Nulle part Origène ne fait mystère de ses études philosophiques. Il va jusqu'à déclarer, ainsi que l’avait fait Clément avant lui, que les philosophes ont appris par révélation quelques-unes au moins des belles choses qu’ils ont dites et qu’ils sont souvent d’accord avec la loi de Dieu. Contra Cels., V, 3 ; In Gencs., nom. xiv, 3. Mais il ne partage pas, de très loin, l’enthousiasme de Clément pour la sagesse profane, et rien n’est plus curieux que la divergence des attitudes adoptées ici par les deux chefs du didascalée d’Alexandrie. Autant Clément était disposé à faire confiance à la philosophie, autant Origène insiste sur sa vanité et son insuffisance, lorsqu’on la compare à la foi : i Quand même, écrit-il, nous défendrions à nos malades d’appeler à leur aide la philosophie d'Épicure et les médecins épicuriens qui les ont séduits, n’aurions nous pas bien raison de le faire ? nous les délivrons ainsi de la maladie mortelle où les ont précipités les médecins de Celse, en leur dérobant la Providence et en faisant du plaisir le souverain Dieu. Je veux même que nous empêchions ceux que nous attirons à nos doctrines de recourir aux remèdes des autres philosophes : des péripatéticiens qui suppriment la Providence et nient les relations de l’homme avec Dieu…, des stoïciens qui, pensant et enseignant publiquement que Dieu est sujet à la corruption, que son essence est corporelle, changeante et susceptible de toutes les formes, croient de plus que tout périra excepté Dieu…, de ceux qui enseignent la folie de la métempsychose et dégradent une nature raisonnable, jusqu'à la faire passer dans la brute ou dans quelque substance insensible… » Contra Cels., III, 75 ; cf. IV. 14.

Un argument décisif empêche d’ailleurs Origène de placer toute sa confiance dans la philosophie : c’est son impuissance à corriger les mœurs de ses adeptes. Les meilleurs d’entre les païens, dit-il, les plus sages, enseignent de belles doctrines ; ils écrivent avec noblesse et élévation sur le souverain bien ; après quoi, ils se rendent au Pirée pour adresser des prières à Artémis comme à une divinité et pour assister aux fêtes que célèbre en son honneur une multitude ignorante. On les entend disserter admirablement sur l'âme et décrire la félicité qui l’attend si elle a vécu ici-bas dans la sagesse, puis oubliant bientôt les choses sublimes aue Dieu leur a manifestées, ils tombent dans des sentiments bas et grossiers et ils sacrifient un coq à Esculape.

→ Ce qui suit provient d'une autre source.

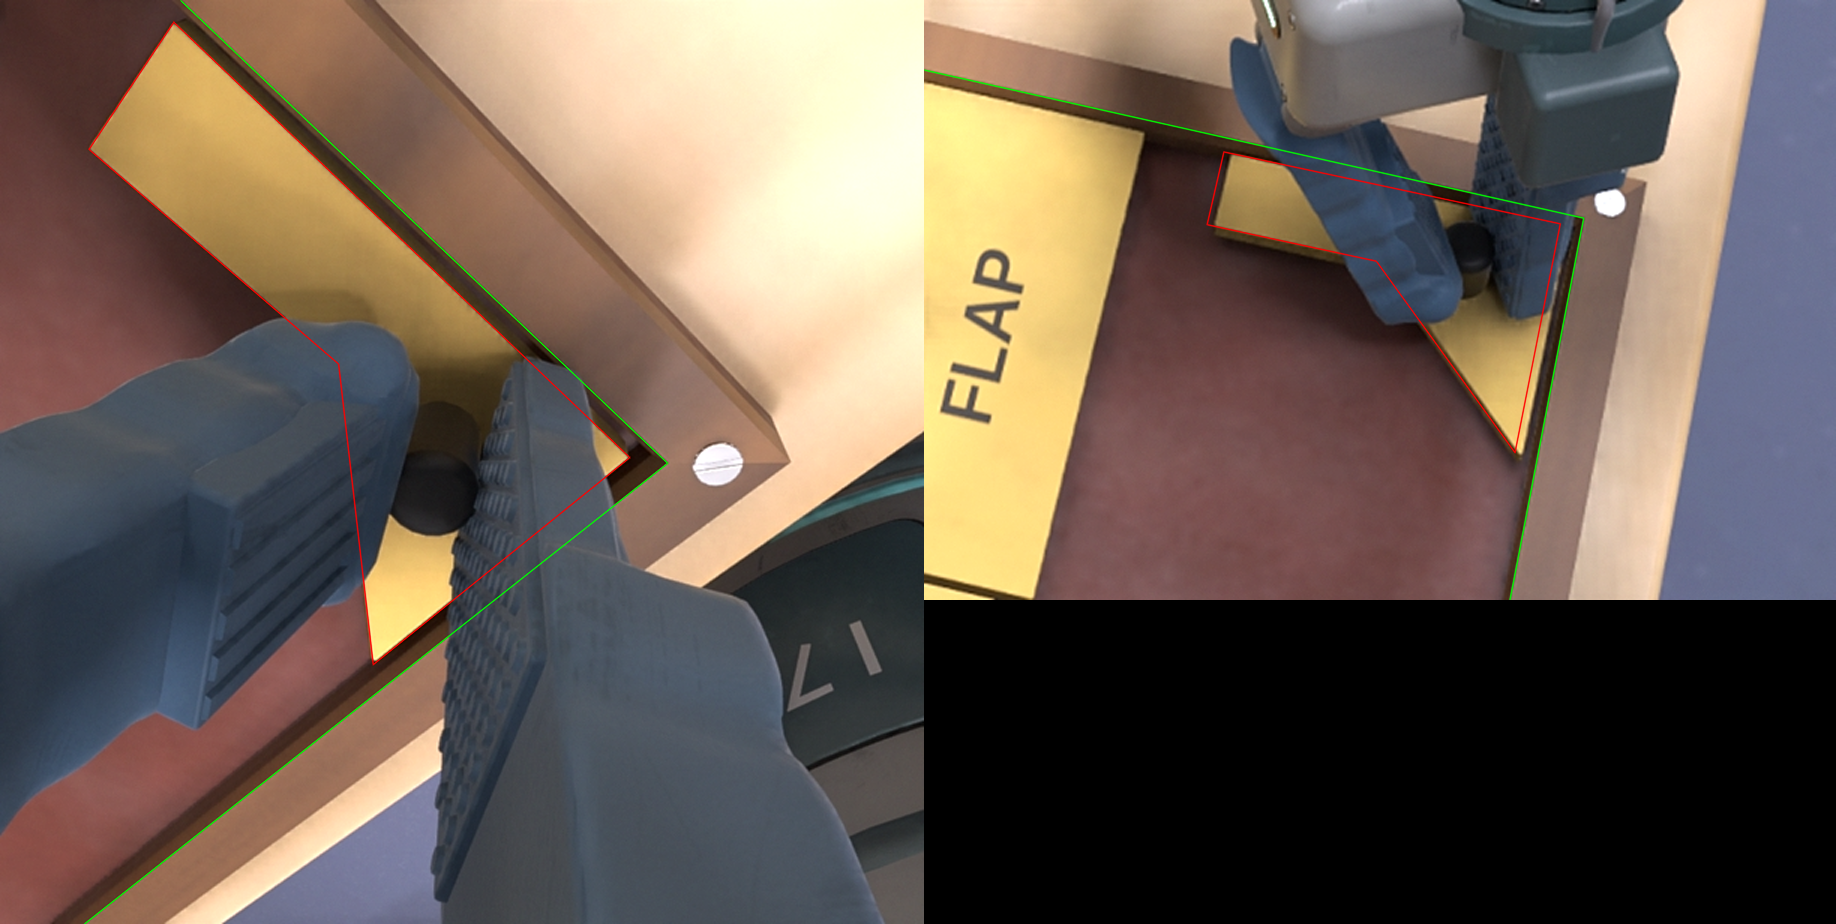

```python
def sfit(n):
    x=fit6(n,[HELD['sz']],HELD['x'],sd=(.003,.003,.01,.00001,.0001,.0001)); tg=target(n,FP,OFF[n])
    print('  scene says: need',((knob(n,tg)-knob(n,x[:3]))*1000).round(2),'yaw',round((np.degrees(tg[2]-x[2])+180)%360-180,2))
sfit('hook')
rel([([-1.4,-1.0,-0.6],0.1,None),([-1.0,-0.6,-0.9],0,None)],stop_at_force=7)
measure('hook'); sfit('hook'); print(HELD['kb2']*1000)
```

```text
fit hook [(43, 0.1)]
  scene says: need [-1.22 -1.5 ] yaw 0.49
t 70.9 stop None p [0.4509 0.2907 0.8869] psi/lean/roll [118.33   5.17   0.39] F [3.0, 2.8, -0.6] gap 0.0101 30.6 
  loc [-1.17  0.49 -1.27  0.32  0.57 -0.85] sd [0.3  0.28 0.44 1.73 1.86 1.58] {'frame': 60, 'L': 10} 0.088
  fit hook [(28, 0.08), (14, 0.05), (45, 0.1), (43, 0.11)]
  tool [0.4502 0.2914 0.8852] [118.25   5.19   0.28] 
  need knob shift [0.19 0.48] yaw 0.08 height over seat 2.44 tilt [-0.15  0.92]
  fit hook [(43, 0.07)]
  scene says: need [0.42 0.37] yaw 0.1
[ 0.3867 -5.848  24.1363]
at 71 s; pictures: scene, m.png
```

Contra Cels., VI, 3. A peine les défenseurs de la sagesse antique peuvent-ils citer deux convertis, Phédon et Polémon, que la philosophie ait retirés des mauvaises mœurs. Contra Cels., i, 64. Les autres, tous les autres, ont poursuivi leur existence impure et égoïste, sans se soucier d’autre chose que de leurs disputes d'écoles.

Il ne faut pas oublier, sans doute, que de tels passages figurent dans un écrit apologétique et qu’Origène doit ici répondre aux difficultés soulevées par Celse. Mais jamais Clément n’aurait écrit de la sorte. Son disciple n’a plus la même confiance dans les philosophes ; il les connaît trop pour les croire infaillibles, et surtout il est trop profondément attaché à la doctrine chrétienne pour essayer même de la comparer aux enseignements profanes.

On peut dire cependant qu’Origène, s’il critique en toute liberté les théories des philosophes, s’inspire de leur esprit et que, s’il s’apparente à eux, c’est par sa méthode plutôt que par ses opinions. Celles-ci, il

les veut orthodoxes, et il ne cesse jamais de les contrôler par le Kérygme ecclésiastique. Mais sa méthode est celle de la libre recherche. Il distingue fortement deux groupes de vérités : celles qui sont imposées par la tradition, et celles qui sont librement discutées parmi les fidèles. Fortement attaché aux premières, il multiplie hardiment les hypothèses au sujet des secondes. Et s’il critique les résultats obtenus par les philosophes, c’est parce qu’il est assuré de posséder une philosophie meilleure : entendons ici ce terme dans son sens propre. Le christianisme, à ses yeux, est une sagesse, il constitue un système cohérent. Il est vrai que tous les fidèles ne l’envisagent pas ainsi. Beaucoup d’entre eux, les simples, se contentent de la foi, seuls les parfaits sont capables de monter jusqu'à la gnose. Mais, si les simples sont déjà assurés du salut, ils sont loin de la perfection à laquelle prétendent les gnostiques. Cette division des croyants en deux classes est capitale dans l’enseignement d’Origène. Il faut tout de suite essayer d’en déterminer la portée.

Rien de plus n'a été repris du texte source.